ALBANY, N.Y. (July 6, 2020) – A bill introduced in the New York Senate would create a process to sue police officers in state court for using excessive force or taking other actions that violate individual rights without the possibility of “qualified immunity” as a defense.
Sen. Kevin Parker (D-Brooklyn) introduced Senate Bill 8618 (S8618) on June 22. The legislation would create a cause of action in state courts to sue police officers “who under color of law, subjects or causes to be subjected, including failing to intervene, any other person to the deprivation of any individual rights that create binding obligations on government actors secured by the bill of rights, article one of the state constitution.” The law specifically states that “governmental immunity shall not be a defense to liability pursuant to this section; and qualified immunity shall not be a defense to liability pursuant to this section.”
Under the proposed law, the court would award “reasonable attorney fees” to the plaintiff if they prevail. It would also allow a defendant to collect costs and attorney fees if the court finds the plaintiff’s claims frivolous.
Typically, people sue police for using excessive force or other types of misconduct through the federal court system under the U.S. Bill of Rights. But federal courts created a qualified immunity defense out of thin air, making it nearly impossible to hold law enforcement officers responsible for actions taken in the line of duty. In order to move ahead with a suit, the plaintiff must establish that it was “clearly established” that the officer’s action was unconstitutional. The “clearly established” test erects an almost insurmountable hurdle to those trying to prove excessive force or a violation of their rights.
S8618 would create an alternative path in state court with no qualified immunity hurdle to clear.
The New York bill is similar to a law recently passed in Colorado.
It remains unclear how the state legal process will play out in practice.
The first question is whether people will actually utilize the state courts instead of the federal process. Under the original constitutional system, it would have never been a federal issue to begin with. Regulation of police powers was clearly delegated to the states, not the federal government. But with the advent of the incorporation doctrine, people reflexively run to federal courts. But by removing the qualified immunity hurdle, it should incentivize people to take advantage of the state system.
The second question is if police officers will be able to have cases removed to federal jurisdiction in order to take advantage of qualified immunity.
State and local law enforcement officers working on joint state/federal task forces will almost certainly will. They are effectively treated as federal agents.
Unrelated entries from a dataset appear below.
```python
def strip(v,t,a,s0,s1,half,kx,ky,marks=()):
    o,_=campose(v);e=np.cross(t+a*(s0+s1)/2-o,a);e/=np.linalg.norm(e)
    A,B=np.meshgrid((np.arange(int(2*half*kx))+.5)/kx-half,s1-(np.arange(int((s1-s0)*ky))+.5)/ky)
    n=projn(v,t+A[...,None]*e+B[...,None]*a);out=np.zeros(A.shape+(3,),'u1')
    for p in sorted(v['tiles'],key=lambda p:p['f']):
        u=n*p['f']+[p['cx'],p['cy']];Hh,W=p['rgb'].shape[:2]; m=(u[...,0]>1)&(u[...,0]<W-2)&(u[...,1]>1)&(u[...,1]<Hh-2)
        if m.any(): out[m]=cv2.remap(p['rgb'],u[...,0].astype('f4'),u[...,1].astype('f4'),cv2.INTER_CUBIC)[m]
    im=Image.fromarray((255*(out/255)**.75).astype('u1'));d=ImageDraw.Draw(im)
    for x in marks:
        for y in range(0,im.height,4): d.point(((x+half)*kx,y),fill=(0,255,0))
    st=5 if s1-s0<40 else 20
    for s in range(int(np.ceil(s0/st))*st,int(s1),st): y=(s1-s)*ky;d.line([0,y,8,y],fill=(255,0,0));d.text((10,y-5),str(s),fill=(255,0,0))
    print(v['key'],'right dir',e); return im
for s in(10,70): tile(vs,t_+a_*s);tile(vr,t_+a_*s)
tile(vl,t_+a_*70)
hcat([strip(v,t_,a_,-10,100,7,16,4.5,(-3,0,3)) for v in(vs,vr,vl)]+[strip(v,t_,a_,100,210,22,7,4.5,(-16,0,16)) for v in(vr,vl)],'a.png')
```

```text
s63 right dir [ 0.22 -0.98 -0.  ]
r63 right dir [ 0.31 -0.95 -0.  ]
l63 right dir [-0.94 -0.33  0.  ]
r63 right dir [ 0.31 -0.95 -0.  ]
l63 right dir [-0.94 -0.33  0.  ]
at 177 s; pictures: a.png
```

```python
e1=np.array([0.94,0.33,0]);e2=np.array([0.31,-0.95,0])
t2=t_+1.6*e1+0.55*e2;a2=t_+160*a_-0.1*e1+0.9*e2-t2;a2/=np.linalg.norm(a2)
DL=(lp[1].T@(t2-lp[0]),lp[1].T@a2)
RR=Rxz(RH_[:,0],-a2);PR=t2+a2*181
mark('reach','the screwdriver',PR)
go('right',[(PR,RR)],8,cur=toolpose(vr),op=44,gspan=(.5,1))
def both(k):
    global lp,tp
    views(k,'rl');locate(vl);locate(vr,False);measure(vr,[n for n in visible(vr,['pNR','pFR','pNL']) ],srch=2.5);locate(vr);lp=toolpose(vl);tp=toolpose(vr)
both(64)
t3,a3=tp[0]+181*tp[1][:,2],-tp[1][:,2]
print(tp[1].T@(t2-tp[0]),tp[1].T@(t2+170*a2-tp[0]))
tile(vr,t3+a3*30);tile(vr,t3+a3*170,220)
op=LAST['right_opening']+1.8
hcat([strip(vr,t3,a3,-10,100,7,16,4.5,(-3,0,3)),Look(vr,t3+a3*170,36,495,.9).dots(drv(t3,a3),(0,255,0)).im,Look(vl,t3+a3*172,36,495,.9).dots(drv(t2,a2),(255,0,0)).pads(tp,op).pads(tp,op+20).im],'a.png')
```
For New York law enforcement officers not operating with a federal task force, it seems unlikely they will be able to remove the case to federal court initially, but that door could open on appeal.
One attorney I talked to said that it might be possible for officers to have their case removed to federal court to consider U.S. constitutional ramifications. But he said even then, he thinks federal courts would have to respect the state law prohibiting qualified immunity as a defense. The federal court would likely have to apply the state law as the state intended, even though the federal court might well be able to decide whether or not a U.S. constitutional violation had taken place.
But it is possible that the federal court could simply decide its jurisdiction supersedes state law and hear the case under the federal process, including the application of qualified immunity. Only time will tell how the process will play out in practice. Regardless, the state process will make it more difficult for police to simply side-step civil suits by declaring sovereign immunity up front.
The Supreme Court shows no interest in rolling back its qualified immunity doctrine. In fact, the High Court recently rejected several cases that would have allowed it to revisit the issue. For instance, the SCOTUS let stand an Eleventh Circuit decision granting immunity to a police officer who shot a ten-year-old child in the back of the knee, while repeatedly attempting to shoot a pet dog that wasn’t threatening anyone.
Congress could prohibit qualified immunity. A bill sponsored by Rep. Justin Amash (L-Mich.) and Ayanna Pressley (D-Mass.) would do just that. But it’s a long-shot to pass. Congress does not have a good track recorded on reining in government power.
The best path forward is to bypass the federal system as Colorado has already done and New York is considering.
Other states should follow their lead and create state processes to hold their police officers accountable. With the evolution of qualified immunity, the federal process is an abject failure. As Supreme Court Justice Byron White wrote in the 1986 case Malley v. Briggs, qualified immunity protects “all but the plainly incompetent or those who knowingly violate the law.” Reuters called it “a highly effective shield in thousands of lawsuits seeking to hold cops accountable for using excessive force.”
Attorney and activist Dave Roland called on Missouri to adopt a similar process in an op-ed published by the St. Louis Post-Dispatch.
A consensus has developed — crossing all party and ideological lines — for the proposition that qualified immunity is an evil that should be undone. At the federal level either the Supreme Court or Congress could undo it, but thus far neither has seen fit to act. Justice in Missouri, however, does not need to wait on Washington — the Legislature can and should adopt a Missouri statute that allows citizens to sue government officials who have violated citizens’ constitutional rights.
S8618 was referred to the Senate Rules Committee where it must pass by a majority vote before moving forward in the legislative process.